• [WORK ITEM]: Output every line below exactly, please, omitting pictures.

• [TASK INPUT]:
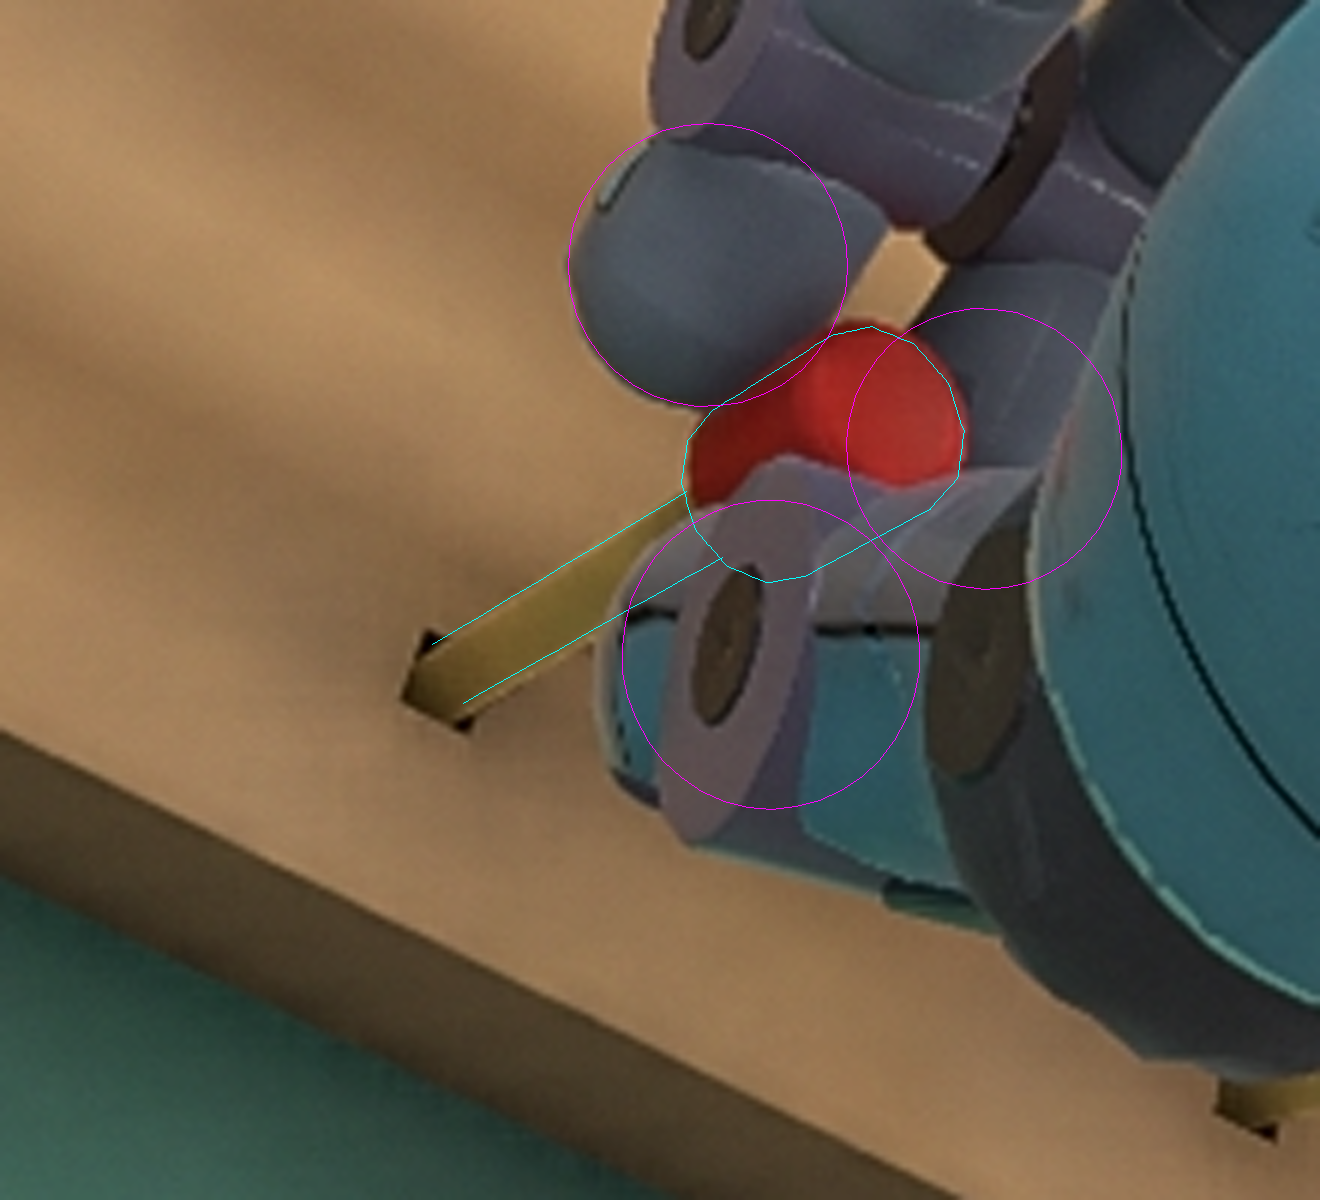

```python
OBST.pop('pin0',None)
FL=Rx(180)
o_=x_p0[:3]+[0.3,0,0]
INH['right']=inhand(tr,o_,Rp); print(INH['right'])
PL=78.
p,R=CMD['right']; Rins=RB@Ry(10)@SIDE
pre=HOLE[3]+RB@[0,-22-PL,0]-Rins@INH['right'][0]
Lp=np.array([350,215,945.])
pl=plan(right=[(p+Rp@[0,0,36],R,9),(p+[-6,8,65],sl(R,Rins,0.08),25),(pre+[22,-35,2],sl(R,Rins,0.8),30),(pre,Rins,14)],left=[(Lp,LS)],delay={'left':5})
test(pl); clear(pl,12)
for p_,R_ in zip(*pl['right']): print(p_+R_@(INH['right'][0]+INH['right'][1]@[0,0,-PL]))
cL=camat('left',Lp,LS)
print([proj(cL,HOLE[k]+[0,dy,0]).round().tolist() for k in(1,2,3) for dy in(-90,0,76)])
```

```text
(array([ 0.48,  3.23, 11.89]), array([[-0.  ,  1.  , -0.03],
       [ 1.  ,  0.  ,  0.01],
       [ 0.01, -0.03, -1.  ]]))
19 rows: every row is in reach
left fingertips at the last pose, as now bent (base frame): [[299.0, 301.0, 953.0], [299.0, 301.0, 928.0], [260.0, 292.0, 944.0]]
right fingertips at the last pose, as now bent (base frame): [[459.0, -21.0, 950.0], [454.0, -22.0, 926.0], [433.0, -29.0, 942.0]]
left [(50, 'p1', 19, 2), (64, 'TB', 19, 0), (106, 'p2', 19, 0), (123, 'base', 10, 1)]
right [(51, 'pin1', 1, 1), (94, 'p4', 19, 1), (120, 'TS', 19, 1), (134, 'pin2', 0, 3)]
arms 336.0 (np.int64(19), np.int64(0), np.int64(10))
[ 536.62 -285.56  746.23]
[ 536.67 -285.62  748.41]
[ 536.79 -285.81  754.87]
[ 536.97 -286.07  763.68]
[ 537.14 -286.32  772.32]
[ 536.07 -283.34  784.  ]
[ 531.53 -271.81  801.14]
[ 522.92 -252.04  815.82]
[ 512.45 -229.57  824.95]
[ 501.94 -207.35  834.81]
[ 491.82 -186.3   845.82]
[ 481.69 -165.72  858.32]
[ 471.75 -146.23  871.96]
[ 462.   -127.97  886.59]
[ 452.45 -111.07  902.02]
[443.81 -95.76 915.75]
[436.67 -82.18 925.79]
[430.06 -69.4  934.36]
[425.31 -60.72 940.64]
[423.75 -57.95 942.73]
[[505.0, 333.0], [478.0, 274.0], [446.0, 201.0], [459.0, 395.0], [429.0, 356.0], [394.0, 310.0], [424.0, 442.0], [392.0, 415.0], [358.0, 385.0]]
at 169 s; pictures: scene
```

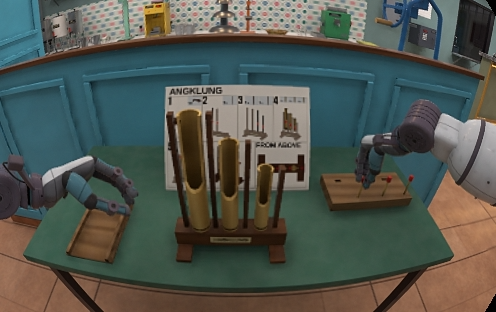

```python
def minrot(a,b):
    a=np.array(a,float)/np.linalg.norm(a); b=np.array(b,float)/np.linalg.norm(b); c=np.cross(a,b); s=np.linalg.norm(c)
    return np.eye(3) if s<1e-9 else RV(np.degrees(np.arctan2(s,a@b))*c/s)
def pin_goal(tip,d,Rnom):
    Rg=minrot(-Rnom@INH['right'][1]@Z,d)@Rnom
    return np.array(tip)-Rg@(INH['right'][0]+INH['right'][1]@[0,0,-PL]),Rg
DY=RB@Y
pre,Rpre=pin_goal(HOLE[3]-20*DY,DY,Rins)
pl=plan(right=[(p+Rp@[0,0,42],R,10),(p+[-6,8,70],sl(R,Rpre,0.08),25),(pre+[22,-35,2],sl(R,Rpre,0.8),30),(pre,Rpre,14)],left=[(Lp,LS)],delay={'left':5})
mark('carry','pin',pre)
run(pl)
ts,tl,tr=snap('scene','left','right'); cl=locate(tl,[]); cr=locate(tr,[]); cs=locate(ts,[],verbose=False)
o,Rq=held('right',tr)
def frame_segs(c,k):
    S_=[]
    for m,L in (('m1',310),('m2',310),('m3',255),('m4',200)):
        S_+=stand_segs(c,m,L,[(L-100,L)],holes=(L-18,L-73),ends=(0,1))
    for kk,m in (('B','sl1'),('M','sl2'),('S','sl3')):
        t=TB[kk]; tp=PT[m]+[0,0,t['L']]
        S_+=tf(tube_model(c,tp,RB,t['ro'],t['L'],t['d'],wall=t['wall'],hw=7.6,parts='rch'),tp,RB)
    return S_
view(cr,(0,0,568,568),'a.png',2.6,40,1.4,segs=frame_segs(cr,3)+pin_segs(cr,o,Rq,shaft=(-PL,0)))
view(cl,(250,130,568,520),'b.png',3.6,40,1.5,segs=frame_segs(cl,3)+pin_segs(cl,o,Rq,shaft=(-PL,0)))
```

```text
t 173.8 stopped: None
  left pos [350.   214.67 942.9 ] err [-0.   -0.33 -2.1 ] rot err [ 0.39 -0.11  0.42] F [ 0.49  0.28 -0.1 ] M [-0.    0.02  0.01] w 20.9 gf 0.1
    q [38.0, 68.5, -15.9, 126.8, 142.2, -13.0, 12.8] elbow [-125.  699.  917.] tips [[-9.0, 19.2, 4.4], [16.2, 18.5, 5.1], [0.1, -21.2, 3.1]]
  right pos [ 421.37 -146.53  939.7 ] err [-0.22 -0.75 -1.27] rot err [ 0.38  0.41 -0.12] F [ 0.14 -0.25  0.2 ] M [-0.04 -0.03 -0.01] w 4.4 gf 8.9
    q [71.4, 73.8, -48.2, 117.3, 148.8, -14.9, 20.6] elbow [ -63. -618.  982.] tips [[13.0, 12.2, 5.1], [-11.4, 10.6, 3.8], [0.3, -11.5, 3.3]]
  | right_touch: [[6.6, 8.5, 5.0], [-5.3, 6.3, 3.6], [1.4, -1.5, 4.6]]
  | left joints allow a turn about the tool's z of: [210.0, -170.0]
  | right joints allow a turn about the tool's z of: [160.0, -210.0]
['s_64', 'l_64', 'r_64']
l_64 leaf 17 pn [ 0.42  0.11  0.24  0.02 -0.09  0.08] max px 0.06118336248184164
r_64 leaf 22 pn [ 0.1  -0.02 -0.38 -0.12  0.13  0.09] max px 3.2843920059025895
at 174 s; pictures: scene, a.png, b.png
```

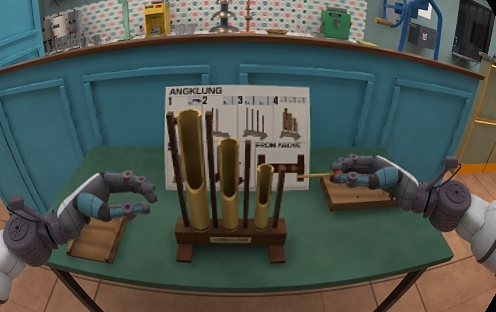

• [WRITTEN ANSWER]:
```python
OBST.pop('pin0',None)
FL=Rx(180)
o_=x_p0[:3]+[0.3,0,0]
INH['right']=inhand(tr,o_,Rp); print(INH['right'])
PL=78.
p,R=CMD['right']; Rins=RB@Ry(10)@SIDE
pre=HOLE[3]+RB@[0,-22-PL,0]-Rins@INH['right'][0]
Lp=np.array([350,215,945.])
pl=plan(right=[(p+Rp@[0,0,36],R,9),(p+[-6,8,65],sl(R,Rins,0.08),25),(pre+[22,-35,2],sl(R,Rins,0.8),30),(pre,Rins,14)],left=[(Lp,LS)],delay={'left':5})
test(pl); clear(pl,12)
for p_,R_ in zip(*pl['right']): print(p_+R_@(INH['right'][0]+INH['right'][1]@[0,0,-PL]))
cL=camat('left',Lp,LS)
print([proj(cL,HOLE[k]+[0,dy,0]).round().tolist() for k in(1,2,3) for dy in(-90,0,76)])
```

```text
(array([ 0.48,  3.23, 11.89]), array([[-0.  ,  1.  , -0.03],
       [ 1.  ,  0.  ,  0.01],
       [ 0.01, -0.03, -1.  ]]))
19 rows: every row is in reach
left fingertips at the last pose, as now bent (base frame): [[299.0, 301.0, 953.0], [299.0, 301.0, 928.0], [260.0, 292.0, 944.0]]
right fingertips at the last pose, as now bent (base frame): [[459.0, -21.0, 950.0], [454.0, -22.0, 926.0], [433.0, -29.0, 942.0]]
left [(50, 'p1', 19, 2), (64, 'TB', 19, 0), (106, 'p2', 19, 0), (123, 'base', 10, 1)]
right [(51, 'pin1', 1, 1), (94, 'p4', 19, 1), (120, 'TS', 19, 1), (134, 'pin2', 0, 3)]
arms 336.0 (np.int64(19), np.int64(0), np.int64(10))
[ 536.62 -285.56  746.23]
[ 536.67 -285.62  748.41]
[ 536.79 -285.81  754.87]
[ 536.97 -286.07  763.68]
[ 537.14 -286.32  772.32]
[ 536.07 -283.34  784.  ]
[ 531.53 -271.81  801.14]
[ 522.92 -252.04  815.82]
[ 512.45 -229.57  824.95]
[ 501.94 -207.35  834.81]
[ 491.82 -186.3   845.82]
[ 481.69 -165.72  858.32]
[ 471.75 -146.23  871.96]
[ 462.   -127.97  886.59]
[ 452.45 -111.07  902.02]
[443.81 -95.76 915.75]
[436.67 -82.18 925.79]
[430.06 -69.4  934.36]
[425.31 -60.72 940.64]
[423.75 -57.95 942.73]
[[505.0, 333.0], [478.0, 274.0], [446.0, 201.0], [459.0, 395.0], [429.0, 356.0], [394.0, 310.0], [424.0, 442.0], [392.0, 415.0], [358.0, 385.0]]
at 169 s; pictures: scene
```


```python
def minrot(a,b):
    a=np.array(a,float)/np.linalg.norm(a); b=np.array(b,float)/np.linalg.norm(b); c=np.cross(a,b); s=np.linalg.norm(c)
    return np.eye(3) if s<1e-9 else RV(np.degrees(np.arctan2(s,a@b))*c/s)
def pin_goal(tip,d,Rnom):
    Rg=minrot(-Rnom@INH['right'][1]@Z,d)@Rnom
    return np.array(tip)-Rg@(INH['right'][0]+INH['right'][1]@[0,0,-PL]),Rg
DY=RB@Y
pre,Rpre=pin_goal(HOLE[3]-20*DY,DY,Rins)
pl=plan(right=[(p+Rp@[0,0,42],R,10),(p+[-6,8,70],sl(R,Rpre,0.08),25),(pre+[22,-35,2],sl(R,Rpre,0.8),30),(pre,Rpre,14)],left=[(Lp,LS)],delay={'left':5})
mark('carry','pin',pre)
run(pl)
ts,tl,tr=snap('scene','left','right'); cl=locate(tl,[]); cr=locate(tr,[]); cs=locate(ts,[],verbose=False)
o,Rq=held('right',tr)
def frame_segs(c,k):
    S_=[]
    for m,L in (('m1',310),('m2',310),('m3',255),('m4',200)):
        S_+=stand_segs(c,m,L,[(L-100,L)],holes=(L-18,L-73),ends=(0,1))
    for kk,m in (('B','sl1'),('M','sl2'),('S','sl3')):
        t=TB[kk]; tp=PT[m]+[0,0,t['L']]
        S_+=tf(tube_model(c,tp,RB,t['ro'],t['L'],t['d'],wall=t['wall'],hw=7.6,parts='rch'),tp,RB)
    return S_
view(cr,(0,0,568,568),'a.png',2.6,40,1.4,segs=frame_segs(cr,3)+pin_segs(cr,o,Rq,shaft=(-PL,0)))
view(cl,(250,130,568,520),'b.png',3.6,40,1.5,segs=frame_segs(cl,3)+pin_segs(cl,o,Rq,shaft=(-PL,0)))
```

```text
t 173.8 stopped: None
  left pos [350.   214.67 942.9 ] err [-0.   -0.33 -2.1 ] rot err [ 0.39 -0.11  0.42] F [ 0.49  0.28 -0.1 ] M [-0.    0.02  0.01] w 20.9 gf 0.1
    q [38.0, 68.5, -15.9, 126.8, 142.2, -13.0, 12.8] elbow [-125.  699.  917.] tips [[-9.0, 19.2, 4.4], [16.2, 18.5, 5.1], [0.1, -21.2, 3.1]]
  right pos [ 421.37 -146.53  939.7 ] err [-0.22 -0.75 -1.27] rot err [ 0.38  0.41 -0.12] F [ 0.14 -0.25  0.2 ] M [-0.04 -0.03 -0.01] w 4.4 gf 8.9
    q [71.4, 73.8, -48.2, 117.3, 148.8, -14.9, 20.6] elbow [ -63. -618.  982.] tips [[13.0, 12.2, 5.1], [-11.4, 10.6, 3.8], [0.3, -11.5, 3.3]]
  | right_touch: [[6.6, 8.5, 5.0], [-5.3, 6.3, 3.6], [1.4, -1.5, 4.6]]
  | left joints allow a turn about the tool's z of: [210.0, -170.0]
  | right joints allow a turn about the tool's z of: [160.0, -210.0]
['s_64', 'l_64', 'r_64']
l_64 leaf 17 pn [ 0.42  0.11  0.24  0.02 -0.09  0.08] max px 0.06118336248184164
r_64 leaf 22 pn [ 0.1  -0.02 -0.38 -0.12  0.13  0.09] max px 3.2843920059025895
at 174 s; pictures: scene, a.png, b.png
```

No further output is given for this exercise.